The team provided remote and in-person assistance to various labs.

“We typically perform several site visits to assist in training personnel, provide custom software for analysis, and perform confirmatory sequencing on several samples to demonstrate that the laboratory is capable of performing whole genome sequencing to standard,” said Kugelman. “The two major complications we encountered during the pandemic were the difficulties of moving large data sets up to the gigabyte range, and the limitations of virtual training tools for a hands-on activity such as sequencing.”

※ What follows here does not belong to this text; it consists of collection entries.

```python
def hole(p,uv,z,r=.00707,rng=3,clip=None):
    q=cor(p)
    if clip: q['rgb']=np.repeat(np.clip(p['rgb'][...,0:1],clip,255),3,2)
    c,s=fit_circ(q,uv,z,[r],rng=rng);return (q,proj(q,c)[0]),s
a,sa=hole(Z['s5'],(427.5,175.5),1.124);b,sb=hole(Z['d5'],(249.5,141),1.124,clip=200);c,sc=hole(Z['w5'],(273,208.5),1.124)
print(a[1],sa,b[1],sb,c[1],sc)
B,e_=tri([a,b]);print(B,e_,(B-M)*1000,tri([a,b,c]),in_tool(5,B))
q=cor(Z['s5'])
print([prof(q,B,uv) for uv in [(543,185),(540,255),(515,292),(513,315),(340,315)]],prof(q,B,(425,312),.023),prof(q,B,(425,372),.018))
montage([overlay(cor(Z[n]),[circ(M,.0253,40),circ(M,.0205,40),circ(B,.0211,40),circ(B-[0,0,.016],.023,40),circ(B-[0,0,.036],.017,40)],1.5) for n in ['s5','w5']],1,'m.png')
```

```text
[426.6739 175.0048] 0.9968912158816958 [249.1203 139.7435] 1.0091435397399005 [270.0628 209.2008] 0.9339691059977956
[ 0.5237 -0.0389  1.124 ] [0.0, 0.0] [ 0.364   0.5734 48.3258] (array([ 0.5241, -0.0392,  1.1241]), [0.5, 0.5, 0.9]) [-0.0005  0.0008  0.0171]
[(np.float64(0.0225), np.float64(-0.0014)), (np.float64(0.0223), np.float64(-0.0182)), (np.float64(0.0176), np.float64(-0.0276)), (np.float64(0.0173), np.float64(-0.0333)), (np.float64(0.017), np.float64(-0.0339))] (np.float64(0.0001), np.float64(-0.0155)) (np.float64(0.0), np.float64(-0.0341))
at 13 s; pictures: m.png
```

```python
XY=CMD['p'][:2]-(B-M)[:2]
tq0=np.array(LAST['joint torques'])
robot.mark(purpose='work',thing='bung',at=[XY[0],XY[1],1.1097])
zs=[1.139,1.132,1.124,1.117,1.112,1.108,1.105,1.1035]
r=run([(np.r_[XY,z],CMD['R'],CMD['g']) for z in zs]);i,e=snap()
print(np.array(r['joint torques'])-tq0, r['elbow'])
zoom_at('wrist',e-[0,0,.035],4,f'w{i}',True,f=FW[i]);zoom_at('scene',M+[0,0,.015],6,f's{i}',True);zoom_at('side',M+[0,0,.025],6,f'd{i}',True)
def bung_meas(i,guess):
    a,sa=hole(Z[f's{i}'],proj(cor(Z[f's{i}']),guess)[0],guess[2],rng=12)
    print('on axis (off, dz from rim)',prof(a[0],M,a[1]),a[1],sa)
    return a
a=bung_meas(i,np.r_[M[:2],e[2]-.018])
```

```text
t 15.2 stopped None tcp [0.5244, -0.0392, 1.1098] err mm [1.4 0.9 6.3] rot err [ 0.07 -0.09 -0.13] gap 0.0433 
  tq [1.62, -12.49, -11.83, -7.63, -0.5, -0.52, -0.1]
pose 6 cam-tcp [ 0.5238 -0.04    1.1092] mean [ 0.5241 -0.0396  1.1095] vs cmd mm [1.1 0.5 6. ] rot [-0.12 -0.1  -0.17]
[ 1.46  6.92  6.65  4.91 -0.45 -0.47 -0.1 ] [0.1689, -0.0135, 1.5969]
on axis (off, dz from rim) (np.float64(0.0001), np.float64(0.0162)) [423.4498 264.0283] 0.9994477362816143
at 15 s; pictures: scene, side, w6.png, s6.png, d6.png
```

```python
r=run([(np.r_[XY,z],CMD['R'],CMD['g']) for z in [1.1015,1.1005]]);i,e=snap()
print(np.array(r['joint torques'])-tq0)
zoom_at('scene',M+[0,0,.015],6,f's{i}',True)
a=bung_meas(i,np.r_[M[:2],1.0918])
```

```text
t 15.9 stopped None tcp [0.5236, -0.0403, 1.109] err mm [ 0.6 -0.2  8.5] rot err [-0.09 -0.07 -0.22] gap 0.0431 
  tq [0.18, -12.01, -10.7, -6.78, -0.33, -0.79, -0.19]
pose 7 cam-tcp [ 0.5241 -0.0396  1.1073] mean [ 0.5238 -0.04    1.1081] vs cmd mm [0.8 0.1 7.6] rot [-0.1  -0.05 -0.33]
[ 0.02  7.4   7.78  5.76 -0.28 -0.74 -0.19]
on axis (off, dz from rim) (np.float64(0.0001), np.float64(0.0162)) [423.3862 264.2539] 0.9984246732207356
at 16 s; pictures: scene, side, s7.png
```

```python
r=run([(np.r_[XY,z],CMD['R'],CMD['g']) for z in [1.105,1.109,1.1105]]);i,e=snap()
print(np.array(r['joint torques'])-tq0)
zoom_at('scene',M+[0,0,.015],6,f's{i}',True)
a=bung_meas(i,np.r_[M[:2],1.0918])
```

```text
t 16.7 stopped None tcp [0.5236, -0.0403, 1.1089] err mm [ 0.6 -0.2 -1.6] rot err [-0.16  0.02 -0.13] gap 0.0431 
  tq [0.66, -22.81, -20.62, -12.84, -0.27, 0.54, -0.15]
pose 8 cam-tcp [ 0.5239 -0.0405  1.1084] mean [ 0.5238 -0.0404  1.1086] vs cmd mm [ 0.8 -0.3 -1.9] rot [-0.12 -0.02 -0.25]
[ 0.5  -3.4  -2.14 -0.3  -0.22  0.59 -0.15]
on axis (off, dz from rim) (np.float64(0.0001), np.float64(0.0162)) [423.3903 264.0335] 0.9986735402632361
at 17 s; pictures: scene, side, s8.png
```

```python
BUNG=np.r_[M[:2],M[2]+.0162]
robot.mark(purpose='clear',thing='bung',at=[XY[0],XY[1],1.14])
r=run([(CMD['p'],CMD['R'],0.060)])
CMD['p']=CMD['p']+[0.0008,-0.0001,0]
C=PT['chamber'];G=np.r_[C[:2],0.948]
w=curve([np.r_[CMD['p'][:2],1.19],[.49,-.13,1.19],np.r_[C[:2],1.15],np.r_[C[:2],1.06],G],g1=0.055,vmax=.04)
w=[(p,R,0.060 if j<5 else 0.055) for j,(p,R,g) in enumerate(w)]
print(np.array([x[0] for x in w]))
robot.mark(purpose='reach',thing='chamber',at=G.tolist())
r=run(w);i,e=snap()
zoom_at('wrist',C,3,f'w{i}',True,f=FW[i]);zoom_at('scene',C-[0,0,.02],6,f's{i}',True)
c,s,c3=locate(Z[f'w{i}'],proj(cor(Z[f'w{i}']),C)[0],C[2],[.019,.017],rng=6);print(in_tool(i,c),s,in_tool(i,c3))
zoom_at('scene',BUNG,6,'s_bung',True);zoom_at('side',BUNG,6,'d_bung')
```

In the past, the CGS team would travel to the outbreak. However, due to the pandemic, their support was complicated by travel restrictions. It was important to belong to a connected family of laboratories across the MHS.

“GEIS published the ‘SARS-CoV-2 Whole Genome Action Plan for the DOD Military Health System,’ which delineated the process for GEIS sequencing support of the COVID-19 response. Thanks to this coordinating document, USAMRIID could accept samples and provide support across the DOD for COVID-19 variant characterization without the delays often seen with standard material transfer agreements,” said Kugelman.

As a part of the GEIS Network, “This collaborative framework transformed a loose and disparate collection of cross-service labs into a unified sequencing response, which collectively sequenced tens of thousands of patient samples throughout the outbreak,” he added.

This work is important to military and local civilian populations.

“Simply put, sequencing can provide commanders with information on what, when, and how a pathogen is circulating in their area of operation and community. This information is critical as a planning factor to maintain readiness through force health protection measures and to develop the necessary medical countermeasures,” Kugelman said. “Over 20 technicians and scientists, both soldiers and civilians, supported this effort over a two-and-a-half-year period. They worked long hours under considerable stress to provide support to the DOD, and I am honored by their efforts and excellence.”